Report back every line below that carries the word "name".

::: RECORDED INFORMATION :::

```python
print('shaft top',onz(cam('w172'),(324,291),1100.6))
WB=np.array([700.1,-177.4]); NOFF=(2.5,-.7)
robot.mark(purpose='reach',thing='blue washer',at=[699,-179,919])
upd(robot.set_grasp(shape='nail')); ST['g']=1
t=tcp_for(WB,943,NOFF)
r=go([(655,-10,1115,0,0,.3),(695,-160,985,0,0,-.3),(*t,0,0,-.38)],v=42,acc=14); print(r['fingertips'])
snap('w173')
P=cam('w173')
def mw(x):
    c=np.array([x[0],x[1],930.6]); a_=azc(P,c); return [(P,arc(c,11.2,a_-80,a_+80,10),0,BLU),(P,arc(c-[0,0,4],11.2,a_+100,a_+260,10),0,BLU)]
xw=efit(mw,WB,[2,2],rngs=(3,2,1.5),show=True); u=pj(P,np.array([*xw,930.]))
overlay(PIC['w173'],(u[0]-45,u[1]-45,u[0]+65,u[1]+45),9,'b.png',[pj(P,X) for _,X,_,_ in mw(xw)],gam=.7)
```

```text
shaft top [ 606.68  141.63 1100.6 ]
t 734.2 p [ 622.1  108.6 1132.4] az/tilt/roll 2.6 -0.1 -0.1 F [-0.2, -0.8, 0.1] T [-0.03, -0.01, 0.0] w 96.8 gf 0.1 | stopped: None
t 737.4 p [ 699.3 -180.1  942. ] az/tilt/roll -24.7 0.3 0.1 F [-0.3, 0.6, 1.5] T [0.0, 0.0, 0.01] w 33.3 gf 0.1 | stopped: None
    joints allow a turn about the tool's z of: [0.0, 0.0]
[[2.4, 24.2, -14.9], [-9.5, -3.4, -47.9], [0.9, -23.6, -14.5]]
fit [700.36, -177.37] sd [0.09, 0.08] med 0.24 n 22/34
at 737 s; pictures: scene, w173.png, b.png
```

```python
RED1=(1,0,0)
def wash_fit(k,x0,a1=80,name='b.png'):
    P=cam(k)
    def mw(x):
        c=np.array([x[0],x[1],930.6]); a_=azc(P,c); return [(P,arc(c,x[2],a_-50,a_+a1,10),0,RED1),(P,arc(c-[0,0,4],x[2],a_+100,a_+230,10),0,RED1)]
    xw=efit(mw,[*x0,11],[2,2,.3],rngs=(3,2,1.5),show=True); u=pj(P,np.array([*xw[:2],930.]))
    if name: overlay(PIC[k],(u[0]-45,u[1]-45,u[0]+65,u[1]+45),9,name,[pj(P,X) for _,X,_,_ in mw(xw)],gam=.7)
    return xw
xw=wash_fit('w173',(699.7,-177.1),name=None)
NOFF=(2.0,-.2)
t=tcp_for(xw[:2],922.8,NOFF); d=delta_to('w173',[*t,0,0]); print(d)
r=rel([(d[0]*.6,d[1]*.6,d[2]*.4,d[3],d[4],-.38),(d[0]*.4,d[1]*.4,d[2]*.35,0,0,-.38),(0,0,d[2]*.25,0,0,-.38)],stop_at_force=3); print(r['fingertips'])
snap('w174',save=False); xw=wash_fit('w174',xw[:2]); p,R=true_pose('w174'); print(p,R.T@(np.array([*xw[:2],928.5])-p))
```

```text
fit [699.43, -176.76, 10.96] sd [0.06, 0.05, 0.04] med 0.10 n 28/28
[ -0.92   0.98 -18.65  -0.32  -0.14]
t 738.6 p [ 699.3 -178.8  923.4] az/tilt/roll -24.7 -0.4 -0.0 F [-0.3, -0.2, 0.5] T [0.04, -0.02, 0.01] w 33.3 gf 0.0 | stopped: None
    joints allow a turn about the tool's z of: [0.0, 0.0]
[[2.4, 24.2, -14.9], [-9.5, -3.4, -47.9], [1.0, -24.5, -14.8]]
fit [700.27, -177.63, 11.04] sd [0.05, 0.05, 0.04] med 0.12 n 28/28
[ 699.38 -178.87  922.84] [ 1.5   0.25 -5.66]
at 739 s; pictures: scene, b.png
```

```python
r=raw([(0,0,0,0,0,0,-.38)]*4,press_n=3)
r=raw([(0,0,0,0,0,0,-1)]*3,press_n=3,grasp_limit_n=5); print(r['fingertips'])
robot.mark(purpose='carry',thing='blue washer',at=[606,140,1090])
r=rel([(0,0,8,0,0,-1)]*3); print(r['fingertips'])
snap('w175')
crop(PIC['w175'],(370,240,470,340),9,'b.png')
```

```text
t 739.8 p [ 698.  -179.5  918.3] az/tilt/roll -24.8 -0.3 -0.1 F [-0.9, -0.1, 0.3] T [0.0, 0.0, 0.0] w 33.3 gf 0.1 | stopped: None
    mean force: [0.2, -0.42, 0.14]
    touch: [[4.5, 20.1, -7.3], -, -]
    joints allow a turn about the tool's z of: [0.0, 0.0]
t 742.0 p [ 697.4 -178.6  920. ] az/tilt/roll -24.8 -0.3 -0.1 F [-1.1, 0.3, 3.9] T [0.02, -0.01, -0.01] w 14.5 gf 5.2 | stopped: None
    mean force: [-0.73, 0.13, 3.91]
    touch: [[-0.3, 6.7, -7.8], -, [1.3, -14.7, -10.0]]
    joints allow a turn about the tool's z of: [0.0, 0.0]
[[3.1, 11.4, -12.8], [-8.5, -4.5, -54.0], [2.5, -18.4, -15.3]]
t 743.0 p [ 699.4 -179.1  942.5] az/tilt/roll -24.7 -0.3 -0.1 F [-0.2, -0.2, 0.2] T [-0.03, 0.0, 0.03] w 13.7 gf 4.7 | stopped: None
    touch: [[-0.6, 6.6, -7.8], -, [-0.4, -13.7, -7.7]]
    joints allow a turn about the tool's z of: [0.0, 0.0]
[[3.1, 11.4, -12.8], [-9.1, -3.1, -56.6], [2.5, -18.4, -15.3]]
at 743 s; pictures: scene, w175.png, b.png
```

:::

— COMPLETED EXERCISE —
def wash_fit(k,x0,a1=80,name='b.png'):
    if name: overlay(PIC[k],(u[0]-45,u[1]-45,u[0]+65,u[1]+45),9,name,[pj(P,X) for _,X,_,_ in mw(xw)],gam=.7)
xw=wash_fit('w173',(699.7,-177.1),name=None)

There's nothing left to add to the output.